Anwaltsgerichtliches Verfahren: Fristablauf am Wochenende möglich

Ein Gegneranwalt hatte eine Partei – selbst Anwalt – direkt kontaktiert und dessen eigens beauftragten Rechtsanwalt ignoriert. Ob die Rüge der RAK München für dieses Verhalten berechtigt war, musste nach Ansicht des AnwG München nicht geklärt werden: Die Rüge sei verspätet, weil in Anwaltsverfahren Fristen auch am Wochenende ablaufen könnten.

Nach Auffassung der Münchner Richter hatte die Monatsfrist am 11.6.2022 (einem Samstag) geendet – die Beschwerde war erst am darauffolgenden Montag eingegangen. Anders als vor 2017, so das Gericht, verweise § 74a BRAO nicht mehr auf die komplette StPO. Der Gesetzgeber habe in seiner Begründung ausdrücklich klargestellt, dass nicht genannte Vorschriften auch nicht gelten sollen.

Die Kammer hat daher – unter Bezugnahme auf die überwiegende Literatur – § 43 Abs. 2 StPO (Fristende am nächsten Werktag) nicht analog angewendet. Es gebe auch keinen allgemeinen Rechtsgrundsatz, wonach eine Frist stets erst mit Ablauf des nächsten Werktages ende, wenn das Ende einer Frist auf einen Sonntag, einen allgemeinen Feiertag oder einen Sonnabend falle – ansonsten bedürfe es schon keiner gesonderten Regelungen in den einzelnen Verfahrensordnungen.

Umgehung des Gegners oder Verletzung der freien Advokatur?

Nicht geklärt wurde damit, ob die Rüge der Rechtsanwaltskammer München gegen einen Fachanwalt für Bau- und Architektenrecht in einer Bausache wegen Verstoßes gegen § 12 BORA (Verbot der Umgehung des Gegenanwalts) berechtigt gewesen war.
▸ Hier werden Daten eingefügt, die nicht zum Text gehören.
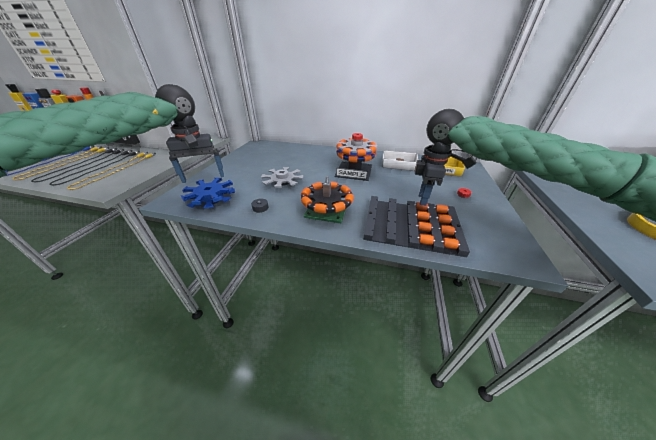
Der Vorwurf der Rechtsanwaltskammer: er habe eine Partei – einen Bauherrn, selbst Anwalt – mehrfach angeschrieben, obwohl diese selbst einen eigenen Rechtsanwalt hatte (Az.: 1 AnwG 29/22).

Der Mandant hatte sich zuvor bei der Anwaltskammer über den Kollegen beschwert, da – unter Umgehung des von ihm beauftragten Vertreters – wiederholt Druck unmittelbar auf ihn ausgeübt worden sei. Er habe den Fachanwalt bei einem Ortstermin über die Mandatierung eines eigenen Anwalts informiert – was der Baurechtler jedoch nicht habe hören wollen.
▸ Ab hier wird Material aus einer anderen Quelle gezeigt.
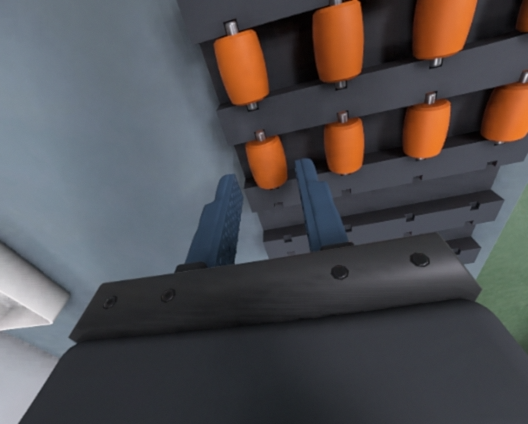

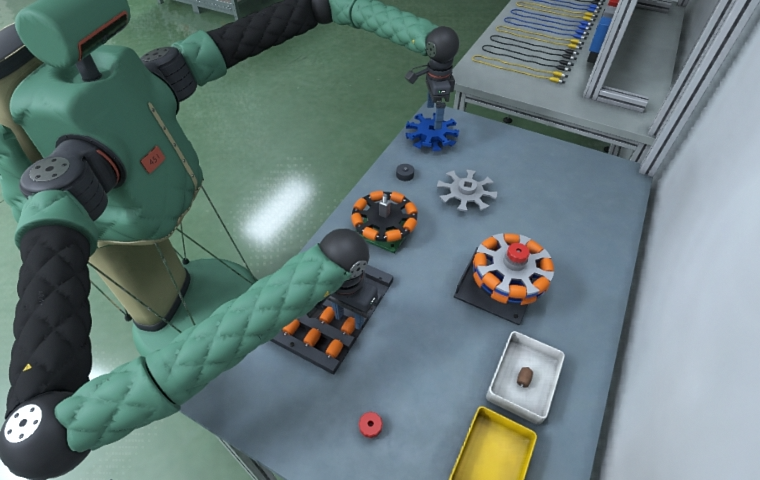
Nach eigenen Angaben hatte der der Gegner-Anwalt diesen Vertreter ignoriert, da er seine Vollmacht unter anderem per beA (und nicht im Original) geschickt hatte – auch sei die Unterschrift des Mandanten nicht zu entziffern gewesen.
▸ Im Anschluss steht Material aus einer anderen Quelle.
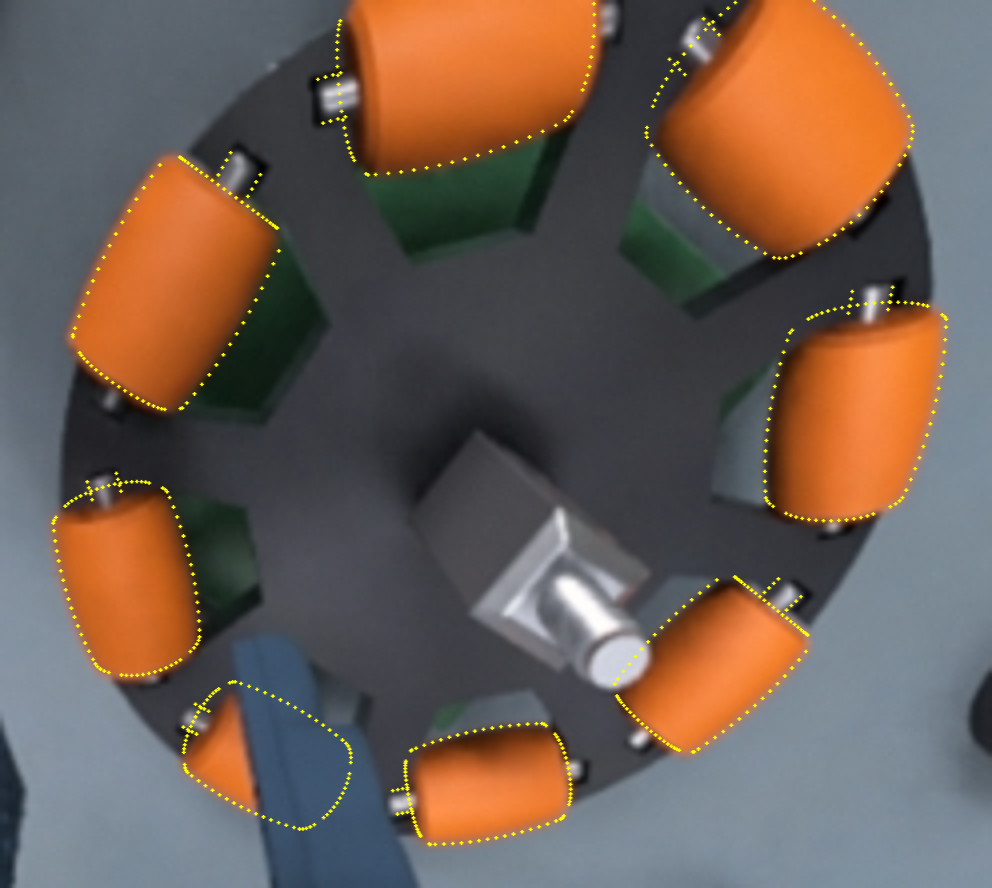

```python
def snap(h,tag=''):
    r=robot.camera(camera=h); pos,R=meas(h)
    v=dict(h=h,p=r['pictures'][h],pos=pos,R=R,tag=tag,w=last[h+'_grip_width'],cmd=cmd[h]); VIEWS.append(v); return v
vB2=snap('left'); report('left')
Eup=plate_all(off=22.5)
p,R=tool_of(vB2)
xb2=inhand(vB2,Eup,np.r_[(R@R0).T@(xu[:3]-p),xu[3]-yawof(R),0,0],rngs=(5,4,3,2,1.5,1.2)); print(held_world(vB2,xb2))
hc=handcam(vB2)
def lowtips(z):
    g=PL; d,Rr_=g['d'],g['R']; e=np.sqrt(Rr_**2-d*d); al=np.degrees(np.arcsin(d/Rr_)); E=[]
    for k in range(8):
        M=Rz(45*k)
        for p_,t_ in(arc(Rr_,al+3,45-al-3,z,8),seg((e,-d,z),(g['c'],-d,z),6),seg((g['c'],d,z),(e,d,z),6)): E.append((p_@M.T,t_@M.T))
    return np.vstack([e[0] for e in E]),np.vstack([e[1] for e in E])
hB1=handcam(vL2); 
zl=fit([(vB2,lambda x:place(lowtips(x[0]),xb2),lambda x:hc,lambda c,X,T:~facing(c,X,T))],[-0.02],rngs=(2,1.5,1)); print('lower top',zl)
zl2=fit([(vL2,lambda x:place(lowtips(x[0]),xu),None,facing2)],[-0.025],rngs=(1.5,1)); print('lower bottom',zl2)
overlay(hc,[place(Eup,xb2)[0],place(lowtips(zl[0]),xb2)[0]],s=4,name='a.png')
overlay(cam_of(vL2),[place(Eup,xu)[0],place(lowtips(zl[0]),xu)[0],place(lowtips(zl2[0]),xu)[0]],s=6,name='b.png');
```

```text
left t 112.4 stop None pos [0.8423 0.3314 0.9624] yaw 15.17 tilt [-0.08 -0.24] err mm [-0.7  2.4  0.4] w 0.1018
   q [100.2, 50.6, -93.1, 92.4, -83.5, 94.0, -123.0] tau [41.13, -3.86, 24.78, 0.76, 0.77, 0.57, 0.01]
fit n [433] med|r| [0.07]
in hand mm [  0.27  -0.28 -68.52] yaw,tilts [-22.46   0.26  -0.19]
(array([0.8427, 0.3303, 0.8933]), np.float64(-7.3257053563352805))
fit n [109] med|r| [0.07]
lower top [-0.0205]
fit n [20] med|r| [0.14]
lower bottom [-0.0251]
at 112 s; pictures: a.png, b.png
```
In seiner Anhörung hatte er sich über den Kammervorstand aufgeregt: Es sei "schlicht absurd", dass er nach Ansicht der Kammer einem Kollegen hinterhertelefonieren müsse, der es über Wochen nicht schaffe, seine Bevollmächtigung nicht ordnungsgemäß nachzuweisen.

Weiter führte er aus: "Zur Rettung des Rufes der Anwaltschaft wäre es vielmehr richtig und geboten, dass Rechtsanwälten, die es nicht besser wissen, von der Kammer erklärt wird, wie man sich ordnungsgemäß gemäß den Vorgaben des BGB bestellt und bevollmächtigt. Offenkundig bestehen hier bei den Mitgliedern der Rechtsanwaltskammer München Wissenslücken."

Redaktion beck-aktuell, 6. September 2023.